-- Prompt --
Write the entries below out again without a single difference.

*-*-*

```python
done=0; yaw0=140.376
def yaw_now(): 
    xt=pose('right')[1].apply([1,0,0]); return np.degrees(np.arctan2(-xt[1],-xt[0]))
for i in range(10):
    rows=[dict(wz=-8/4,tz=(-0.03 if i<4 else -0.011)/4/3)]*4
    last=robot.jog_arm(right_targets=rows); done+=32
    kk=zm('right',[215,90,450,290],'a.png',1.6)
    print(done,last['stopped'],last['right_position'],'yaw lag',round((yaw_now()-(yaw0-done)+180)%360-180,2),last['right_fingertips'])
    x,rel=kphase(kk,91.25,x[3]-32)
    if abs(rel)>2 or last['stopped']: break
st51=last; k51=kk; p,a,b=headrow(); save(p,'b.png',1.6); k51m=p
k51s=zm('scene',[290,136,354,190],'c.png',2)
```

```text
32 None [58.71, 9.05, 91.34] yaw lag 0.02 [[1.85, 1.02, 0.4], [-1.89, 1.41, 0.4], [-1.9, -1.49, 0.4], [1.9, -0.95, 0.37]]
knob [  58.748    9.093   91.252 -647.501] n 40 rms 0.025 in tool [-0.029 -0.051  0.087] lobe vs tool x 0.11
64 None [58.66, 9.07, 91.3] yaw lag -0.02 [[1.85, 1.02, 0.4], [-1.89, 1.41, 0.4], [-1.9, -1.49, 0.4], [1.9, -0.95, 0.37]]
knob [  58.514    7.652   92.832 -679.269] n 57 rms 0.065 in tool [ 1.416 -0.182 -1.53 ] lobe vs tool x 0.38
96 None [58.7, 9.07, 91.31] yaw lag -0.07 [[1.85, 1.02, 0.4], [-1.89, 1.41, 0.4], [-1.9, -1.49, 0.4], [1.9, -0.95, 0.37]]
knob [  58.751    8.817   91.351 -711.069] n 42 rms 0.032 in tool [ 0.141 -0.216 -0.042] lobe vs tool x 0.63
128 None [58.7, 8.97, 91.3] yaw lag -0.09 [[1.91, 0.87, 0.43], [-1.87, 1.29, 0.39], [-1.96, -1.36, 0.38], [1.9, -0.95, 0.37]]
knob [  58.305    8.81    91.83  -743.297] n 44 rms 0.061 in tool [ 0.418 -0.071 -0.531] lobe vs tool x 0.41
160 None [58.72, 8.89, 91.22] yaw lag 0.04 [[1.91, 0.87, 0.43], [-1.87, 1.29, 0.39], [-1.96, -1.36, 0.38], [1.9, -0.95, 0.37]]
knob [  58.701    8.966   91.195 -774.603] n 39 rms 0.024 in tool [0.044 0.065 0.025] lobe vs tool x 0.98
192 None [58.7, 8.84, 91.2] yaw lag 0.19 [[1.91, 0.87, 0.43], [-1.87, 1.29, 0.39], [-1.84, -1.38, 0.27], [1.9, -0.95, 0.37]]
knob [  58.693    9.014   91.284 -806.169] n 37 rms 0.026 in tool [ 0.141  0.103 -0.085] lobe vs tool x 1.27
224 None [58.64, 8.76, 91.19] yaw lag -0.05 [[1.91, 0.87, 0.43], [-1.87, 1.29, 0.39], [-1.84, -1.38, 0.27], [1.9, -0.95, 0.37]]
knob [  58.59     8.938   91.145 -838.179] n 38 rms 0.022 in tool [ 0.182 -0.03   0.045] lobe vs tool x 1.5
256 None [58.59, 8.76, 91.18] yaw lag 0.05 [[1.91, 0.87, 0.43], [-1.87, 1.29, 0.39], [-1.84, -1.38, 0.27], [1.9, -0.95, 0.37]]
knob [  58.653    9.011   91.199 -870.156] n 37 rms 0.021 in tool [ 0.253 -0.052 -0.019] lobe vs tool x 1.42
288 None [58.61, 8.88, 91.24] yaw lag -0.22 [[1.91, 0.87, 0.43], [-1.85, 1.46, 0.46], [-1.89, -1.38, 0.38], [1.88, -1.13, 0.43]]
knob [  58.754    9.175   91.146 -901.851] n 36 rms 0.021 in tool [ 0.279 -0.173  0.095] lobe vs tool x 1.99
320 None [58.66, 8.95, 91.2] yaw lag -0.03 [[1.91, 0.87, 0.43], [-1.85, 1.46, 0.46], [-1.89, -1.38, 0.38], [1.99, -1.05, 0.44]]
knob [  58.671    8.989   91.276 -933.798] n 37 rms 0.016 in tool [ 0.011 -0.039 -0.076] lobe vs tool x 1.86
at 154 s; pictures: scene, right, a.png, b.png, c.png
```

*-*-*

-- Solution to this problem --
```python
done=0; yaw0=140.376
def yaw_now(): 
    xt=pose('right')[1].apply([1,0,0]); return np.degrees(np.arctan2(-xt[1],-xt[0]))
for i in range(10):
    rows=[dict(wz=-8/4,tz=(-0.03 if i<4 else -0.011)/4/3)]*4
    last=robot.jog_arm(right_targets=rows); done+=32
    kk=zm('right',[215,90,450,290],'a.png',1.6)
    print(done,last['stopped'],last['right_position'],'yaw lag',round((yaw_now()-(yaw0-done)+180)%360-180,2),last['right_fingertips'])
    x,rel=kphase(kk,91.25,x[3]-32)
    if abs(rel)>2 or last['stopped']: break
st51=last; k51=kk; p,a,b=headrow(); save(p,'b.png',1.6); k51m=p
k51s=zm('scene',[290,136,354,190],'c.png',2)
```

```text
32 None [58.71, 9.05, 91.34] yaw lag 0.02 [[1.85, 1.02, 0.4], [-1.89, 1.41, 0.4], [-1.9, -1.49, 0.4], [1.9, -0.95, 0.37]]
knob [  58.748    9.093   91.252 -647.501] n 40 rms 0.025 in tool [-0.029 -0.051  0.087] lobe vs tool x 0.11
64 None [58.66, 9.07, 91.3] yaw lag -0.02 [[1.85, 1.02, 0.4], [-1.89, 1.41, 0.4], [-1.9, -1.49, 0.4], [1.9, -0.95, 0.37]]
knob [  58.514    7.652   92.832 -679.269] n 57 rms 0.065 in tool [ 1.416 -0.182 -1.53 ] lobe vs tool x 0.38
96 None [58.7, 9.07, 91.31] yaw lag -0.07 [[1.85, 1.02, 0.4], [-1.89, 1.41, 0.4], [-1.9, -1.49, 0.4], [1.9, -0.95, 0.37]]
knob [  58.751    8.817   91.351 -711.069] n 42 rms 0.032 in tool [ 0.141 -0.216 -0.042] lobe vs tool x 0.63
128 None [58.7, 8.97, 91.3] yaw lag -0.09 [[1.91, 0.87, 0.43], [-1.87, 1.29, 0.39], [-1.96, -1.36, 0.38], [1.9, -0.95, 0.37]]
knob [  58.305    8.81    91.83  -743.297] n 44 rms 0.061 in tool [ 0.418 -0.071 -0.531] lobe vs tool x 0.41
160 None [58.72, 8.89, 91.22] yaw lag 0.04 [[1.91, 0.87, 0.43], [-1.87, 1.29, 0.39], [-1.96, -1.36, 0.38], [1.9, -0.95, 0.37]]
knob [  58.701    8.966   91.195 -774.603] n 39 rms 0.024 in tool [0.044 0.065 0.025] lobe vs tool x 0.98
192 None [58.7, 8.84, 91.2] yaw lag 0.19 [[1.91, 0.87, 0.43], [-1.87, 1.29, 0.39], [-1.84, -1.38, 0.27], [1.9, -0.95, 0.37]]
knob [  58.693    9.014   91.284 -806.169] n 37 rms 0.026 in tool [ 0.141  0.103 -0.085] lobe vs tool x 1.27
224 None [58.64, 8.76, 91.19] yaw lag -0.05 [[1.91, 0.87, 0.43], [-1.87, 1.29, 0.39], [-1.84, -1.38, 0.27], [1.9, -0.95, 0.37]]
knob [  58.59     8.938   91.145 -838.179] n 38 rms 0.022 in tool [ 0.182 -0.03   0.045] lobe vs tool x 1.5
256 None [58.59, 8.76, 91.18] yaw lag 0.05 [[1.91, 0.87, 0.43], [-1.87, 1.29, 0.39], [-1.84, -1.38, 0.27], [1.9, -0.95, 0.37]]
knob [  58.653    9.011   91.199 -870.156] n 37 rms 0.021 in tool [ 0.253 -0.052 -0.019] lobe vs tool x 1.42
288 None [58.61, 8.88, 91.24] yaw lag -0.22 [[1.91, 0.87, 0.43], [-1.85, 1.46, 0.46], [-1.89, -1.38, 0.38], [1.88, -1.13, 0.43]]
knob [  58.754    9.175   91.146 -901.851] n 36 rms 0.021 in tool [ 0.279 -0.173  0.095] lobe vs tool x 1.99
320 None [58.66, 8.95, 91.2] yaw lag -0.03 [[1.91, 0.87, 0.43], [-1.85, 1.46, 0.46], [-1.89, -1.38, 0.38], [1.99, -1.05, 0.44]]
knob [  58.671    8.989   91.276 -933.798] n 37 rms 0.016 in tool [ 0.011 -0.039 -0.076] lobe vs tool x 1.86
at 154 s; pictures: scene, right, a.png, b.png, c.png
```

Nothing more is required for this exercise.